この記事では、どのような上限となっているのかといった基本知識から、フレックスタイム制や変形労働時間制における労働時間の計算方法を解説します。また、労働時間の上限を超えないようにするための対策も紹介します。
目次
労働時間の上限は?
従来、労働時間の上限は特に法的な規制がありませんでした。そのため、残業や休日出勤など長時間労働が横行し、働く人にとって不利な労働環境となっていた経緯があります。しかし、働き方改革が推進されるのに伴い労働基準法が改正され、労働時間の上限が定められました。原則として月45時間、年360時間までとされ、大企業は2019年4月から、中小企業は翌年2020年4月からそれぞれ施行されています。
また、以前は「36協定」を結んでいれば、残業は何時間でも許されていました。36協定とは、法定労働時間を超えて労働させるときに必要な、労使間で締結する取り決めです。しかしこれでは、長時間労働の状況は一向に改善できません。

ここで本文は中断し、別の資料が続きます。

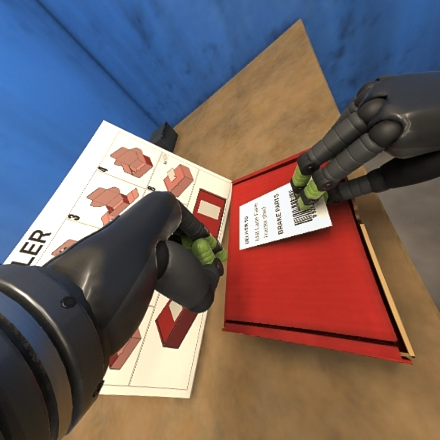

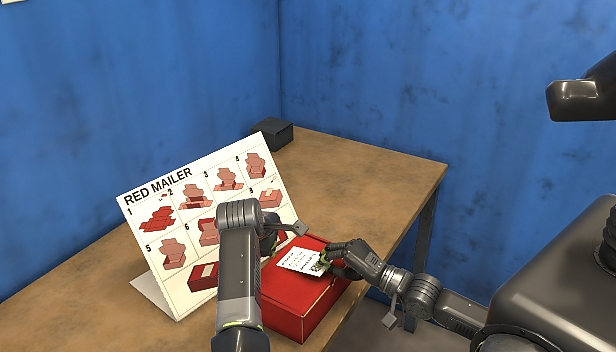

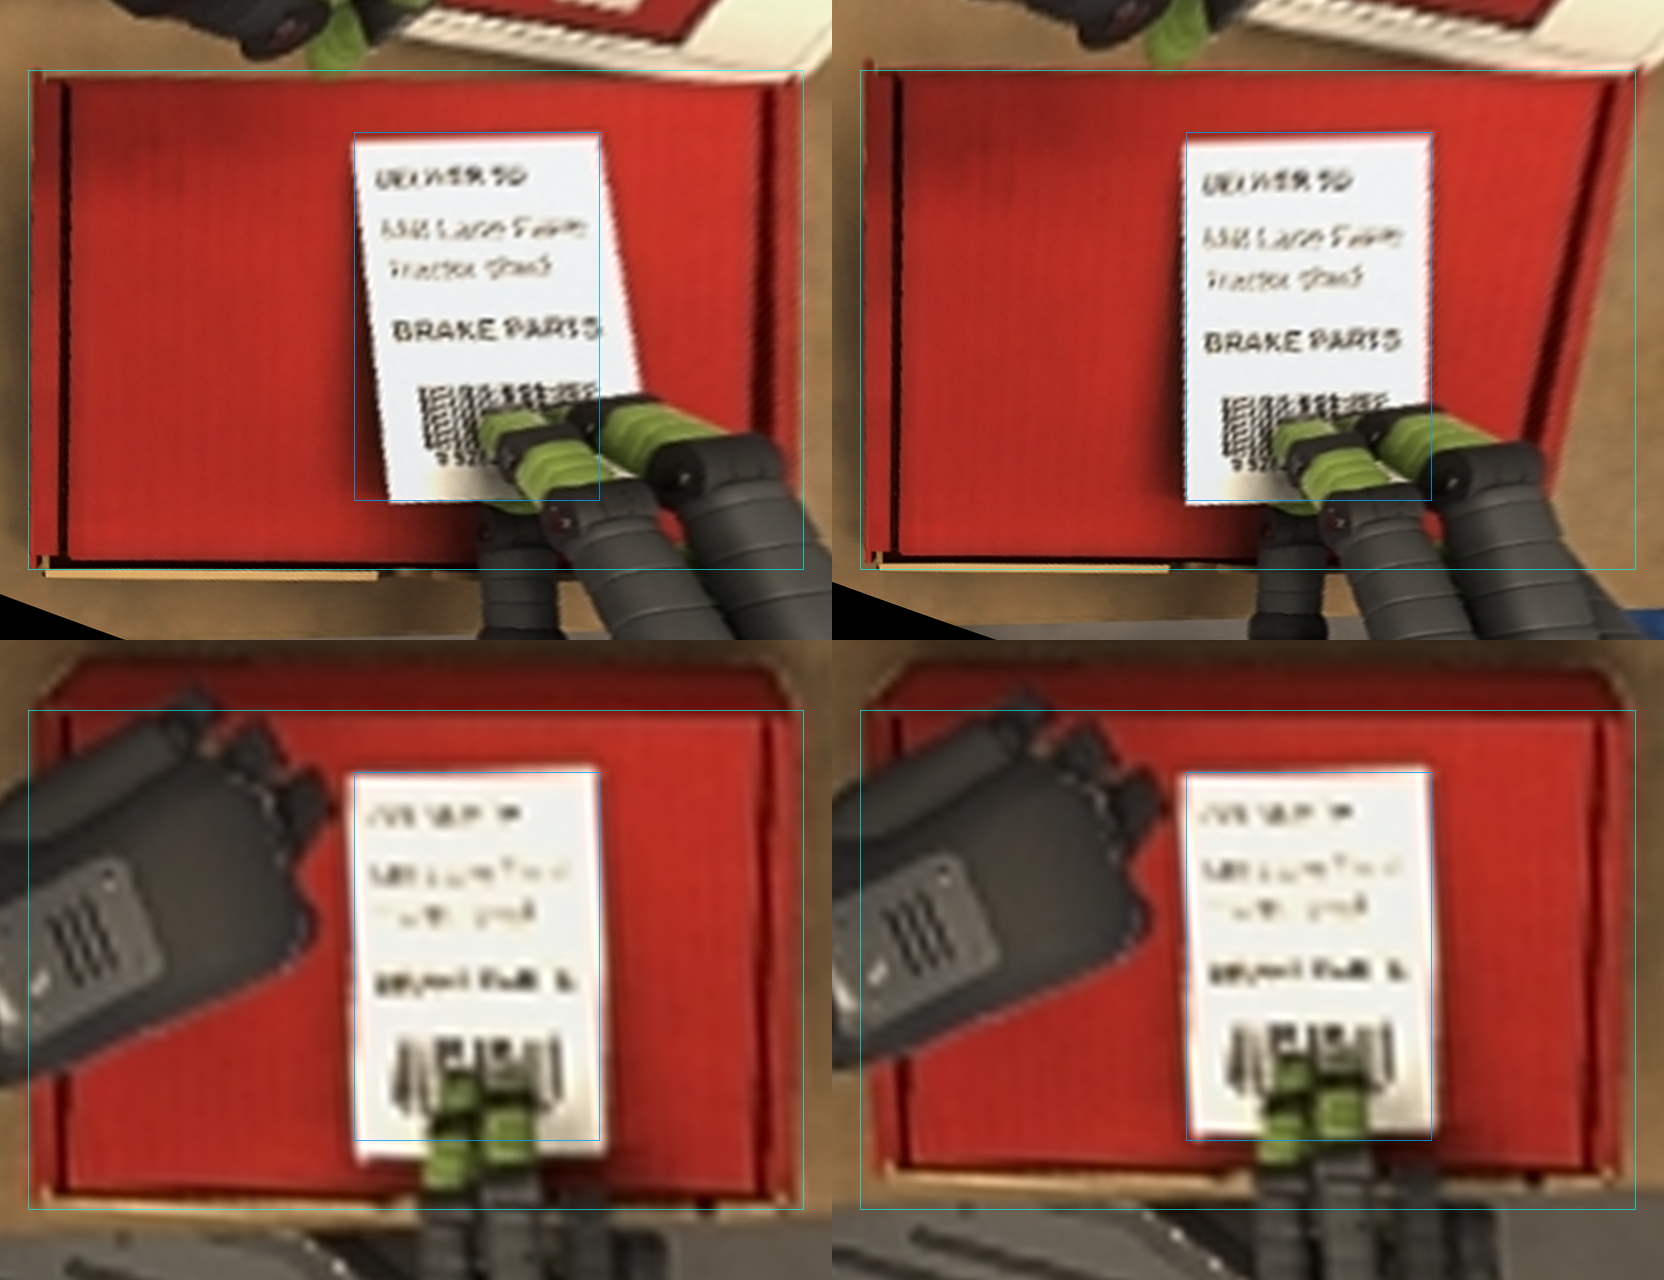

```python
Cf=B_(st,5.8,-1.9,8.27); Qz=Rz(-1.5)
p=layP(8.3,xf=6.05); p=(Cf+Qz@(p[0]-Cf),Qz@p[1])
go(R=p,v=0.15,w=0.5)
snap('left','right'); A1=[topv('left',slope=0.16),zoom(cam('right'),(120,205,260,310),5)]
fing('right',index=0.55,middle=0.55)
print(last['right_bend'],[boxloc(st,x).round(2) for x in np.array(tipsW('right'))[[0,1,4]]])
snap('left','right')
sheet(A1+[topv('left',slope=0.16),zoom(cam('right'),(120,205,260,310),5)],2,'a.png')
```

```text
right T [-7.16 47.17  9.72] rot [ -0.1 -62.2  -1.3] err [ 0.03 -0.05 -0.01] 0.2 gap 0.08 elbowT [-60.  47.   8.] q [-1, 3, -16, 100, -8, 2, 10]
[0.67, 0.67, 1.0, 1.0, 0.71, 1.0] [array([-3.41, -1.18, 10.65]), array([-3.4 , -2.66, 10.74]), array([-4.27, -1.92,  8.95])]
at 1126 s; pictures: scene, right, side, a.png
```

そこで今回の改正により、たとえ36協定があったとしても月間100時間未満、年間720時間までとする労働時間の上限が設けられました。会社はこうしたルールを充分理解し、従業員の労働時間を適切に管理しなければなりません。
労働時間の計算方法
従業員の給与を計算する際には、月ごとにどれくらい働いたのか正しく把握し、労働時間を計算する必要があります。ここでは、「フレックスタイム制」「変形労働時間制」に分け、労働時間の導き方について解説します。
フレックスタイム制の計算方法
フレックスタイム制とは、一定の清算期間内であらかじめ定めた総労働時間の範囲内において、従業員が自分で日々の始業・終業就業時刻や労働時間を自由に決められる制度のことです。
現在、日本は少子高齢化が進み、15歳から64歳までの生産労働人口が減少し続けています。また、働く人の価値観も変化してきています。そうした社会的な背景や働く人のニーズに応えるため、働き方改革法が施行され、国によって進められてきました。フレックスタイム制も、そうした働き方改革の一環として、2019年にはより柔軟に働けるよう法改正も行われています。
まず、会社がフレックスタイム制を導入するには、次のような内容を労使協定で締結しなければなりません。
- 対象となる労働者の範囲
- 清算期間(+起算日)
- 清算期間における総労働時間(清算期間における所定労働時間)
- 標準となる1日の労働時間
- コアタイム(任意)
- フレキシブルタイム(任意)
参照:フレックスタイム制のわかりやすい解説&導入の手引き(厚生労働省・都道府県労働局・労働基準監督署・PDF・p9)
清算期間とは、フレックスタイム制で労働者が労働すべき時間を定める期間を指します。月ごとに繁忙期、閑散期があったとしても、清算期間内で労働時間をチェックできるのがメリットです。従来は1カ月が上限でしたが、今回の改正で1~3カ月単位となり、より使いやすくなりました。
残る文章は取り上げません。